Last week, the four Somali Bantu farmers of New Roots Cooperative Farm, broke ground at their new 30 acre farm on the northside of Lewiston, Maine. This is a dream come true for New Roots and for the Somali community in Lewiston and Maine.
The four farmer-owners of New Roots—Mohamed Abukar, Batula Ismail, Seynab Ali, and Jabril Abdi—are originally from Somalia. The Somali Bantu are a farming culture. When these refugees immigrated to Maine around 2005, the first thing many of them did was seek out farmland. For the past 10 years, they have farmed with Cultivating Community’s New American Sustainable Agriculture Project at Packard-Littlefield Farm in Lisbon.
Over 100 people gathered in a field just outside of downtown Lewiston for the groundbreaking ceremony and celebration at New Roots Cooperative Farm’s new land.
“We are a new generation of farmers, as New Americans, and we want to bring our farming to a new level,” Mohamed Abukar said. “We have received support from Cultivating Community, Cooperative Development Institute, Maine Farmland Trust, Land for Good and others to get to the point where we are.

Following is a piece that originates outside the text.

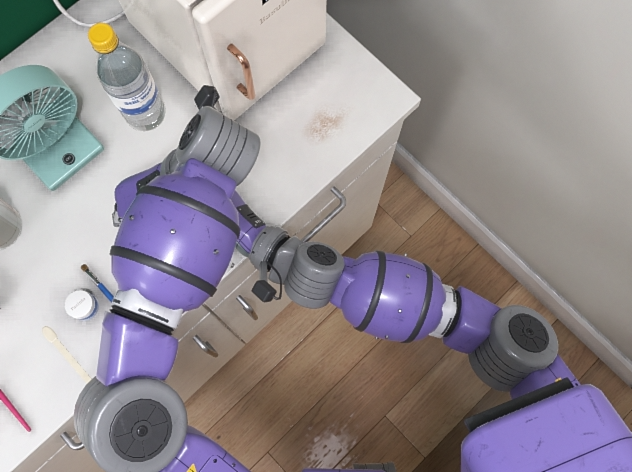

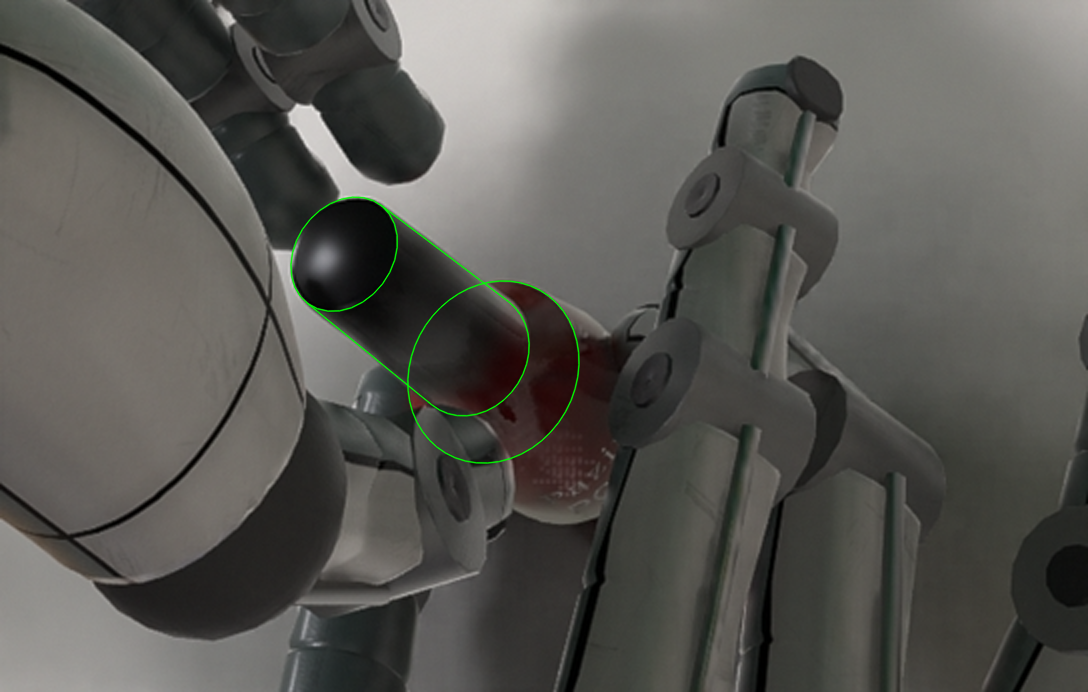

We want to develop support from other organizations and people to open the farm in 2017 and provide fresh chemical free vegetables to schools, hospitals, restaurants and people around the state.”

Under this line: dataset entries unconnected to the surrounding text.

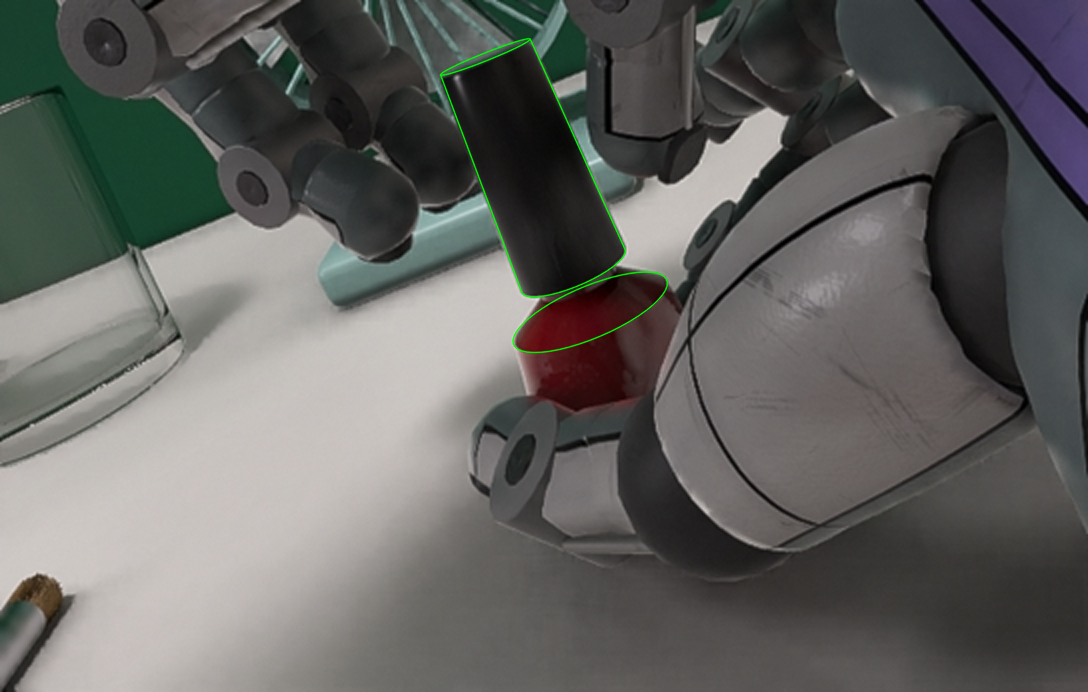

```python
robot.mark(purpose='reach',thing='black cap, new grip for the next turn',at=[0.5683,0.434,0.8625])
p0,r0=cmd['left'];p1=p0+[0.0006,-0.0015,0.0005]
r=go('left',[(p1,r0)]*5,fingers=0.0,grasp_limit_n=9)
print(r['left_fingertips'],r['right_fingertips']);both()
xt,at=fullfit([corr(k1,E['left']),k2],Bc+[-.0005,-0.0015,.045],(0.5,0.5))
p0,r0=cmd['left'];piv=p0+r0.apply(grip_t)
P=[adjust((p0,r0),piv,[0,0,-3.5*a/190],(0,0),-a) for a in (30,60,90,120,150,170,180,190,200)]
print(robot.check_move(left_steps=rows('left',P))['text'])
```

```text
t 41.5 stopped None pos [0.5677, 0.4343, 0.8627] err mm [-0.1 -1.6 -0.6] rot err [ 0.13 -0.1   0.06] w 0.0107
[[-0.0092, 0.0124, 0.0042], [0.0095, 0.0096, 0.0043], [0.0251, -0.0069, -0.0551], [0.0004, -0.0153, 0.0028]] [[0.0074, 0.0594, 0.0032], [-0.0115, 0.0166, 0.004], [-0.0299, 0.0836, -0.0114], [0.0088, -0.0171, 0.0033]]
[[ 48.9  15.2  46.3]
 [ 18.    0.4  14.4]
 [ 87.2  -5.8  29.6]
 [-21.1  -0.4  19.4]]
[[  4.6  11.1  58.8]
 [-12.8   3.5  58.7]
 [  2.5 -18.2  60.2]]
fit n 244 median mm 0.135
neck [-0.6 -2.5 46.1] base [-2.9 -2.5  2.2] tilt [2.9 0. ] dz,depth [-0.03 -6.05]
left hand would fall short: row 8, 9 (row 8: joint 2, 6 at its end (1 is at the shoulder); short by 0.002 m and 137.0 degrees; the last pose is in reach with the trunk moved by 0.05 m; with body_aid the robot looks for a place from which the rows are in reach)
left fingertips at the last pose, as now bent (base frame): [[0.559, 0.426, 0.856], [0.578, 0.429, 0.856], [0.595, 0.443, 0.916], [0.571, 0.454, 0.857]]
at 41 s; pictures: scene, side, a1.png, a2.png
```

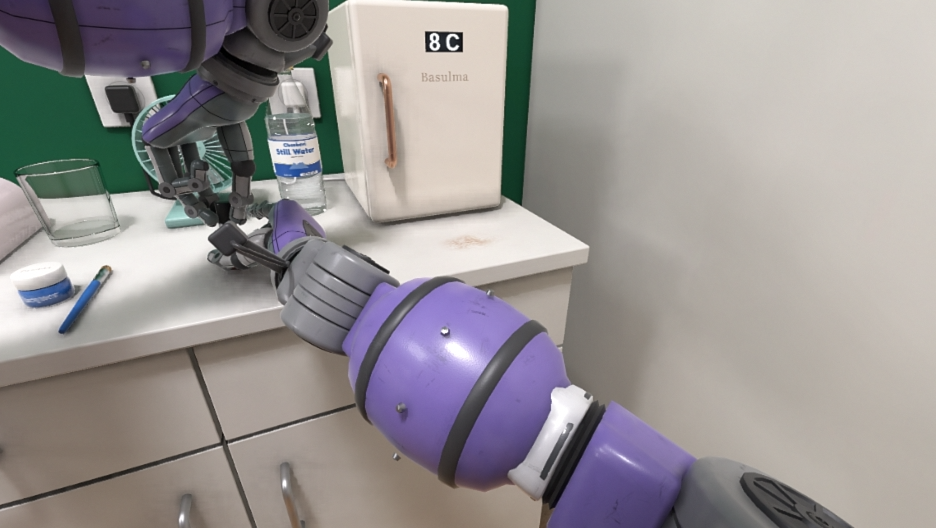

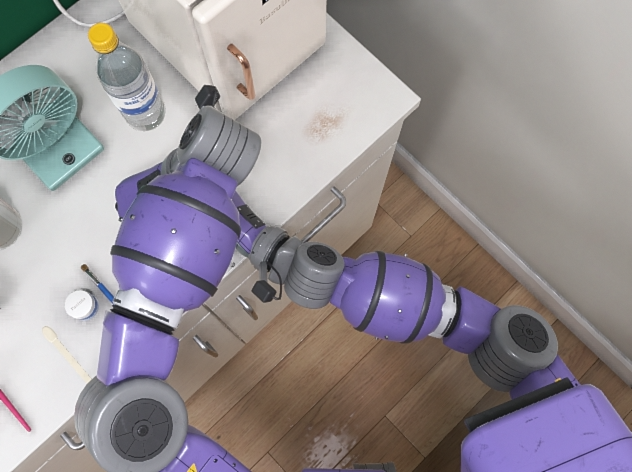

Like many American farmers, these New American farmers take pride in being able to give back to the community. Through New Roots Cooperative Farm, they will create a permanent home for their farm businesses while also providing healthy food to the community and preserving working farmland in Lewiston.
Over the past 18 months, the farmers worked with several collaborating organizations to realize their dream. Cultivating Community and NASAP continued to provide the farmers access to markets and land, while also providing interpretation, logistical and coordination support to work with other organizations. The Cooperative Development Institute (CDI) worked with the farmers to develop a producer cooperative, owned by the farmers, by which they could share land, equipment, infrastructure and grow market access. Through the Conservation Law Foundation’s Legal Services Food Hub, an attorney reviewed pro bono the cooperative’s draft legal documents. Jo Barrett, Land for Good’s (LFG’s) Maine Field Agent worked with the farmers to help them determine what they wanted in a new farm, assess property options and navigate relationships with landowners. Erica Buswell of Maine Farmland Trust (MFT) took the lead on the land search, initially looking in the Lewiston area for land that met the farmers’ criteria. MFT’s search eventually led to finding and purchasing 30- acres of the former Gendron Dairy farm, which they are now leasing to New Roots with an option to purchase.

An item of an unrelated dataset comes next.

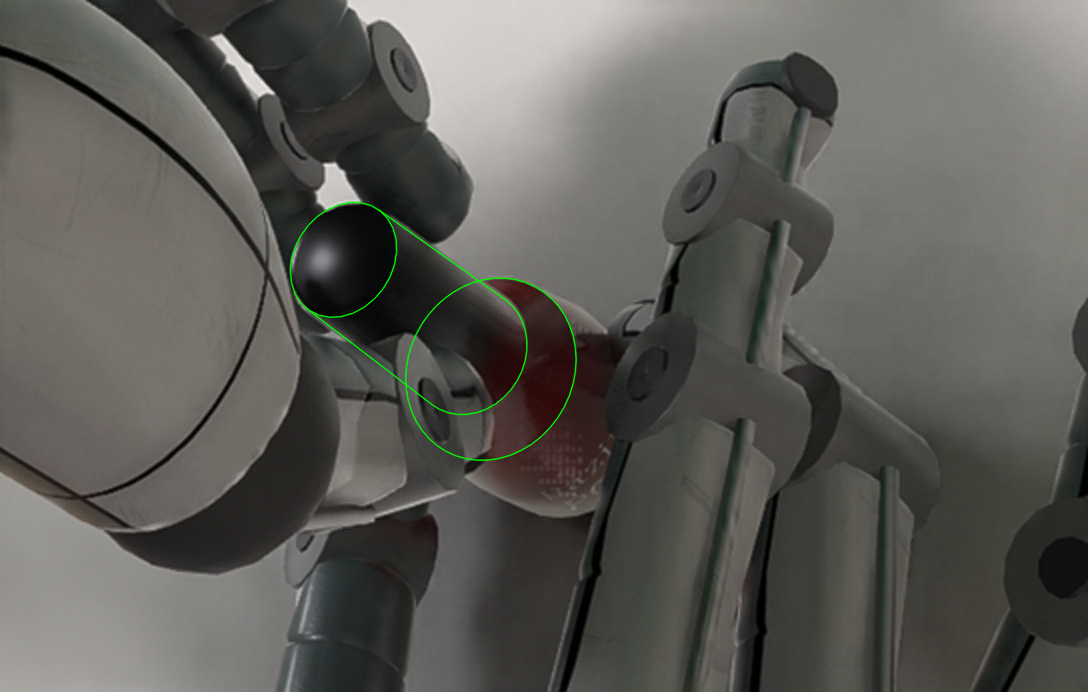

To prepare for the search, LFG helped the farmers learn about land tenure arrangements, determine their farmland needs, and develop skills for working with landowners and prospective landlords. During the farmers’ land search, LFG worked with prospective farmland owners to help establish relationships with the farmers.
The New Roots farmers are so inspiring,” said Jo Barrett, Maine Field Agent at LFG who provided training, workshops, and relationship building. “Their resilience, hard work and love of farming have helped them adapt to a new culture and a new climate. Having been a farmer myself, I am in awe of the way these farmers have persevered. It is an honor to know them.”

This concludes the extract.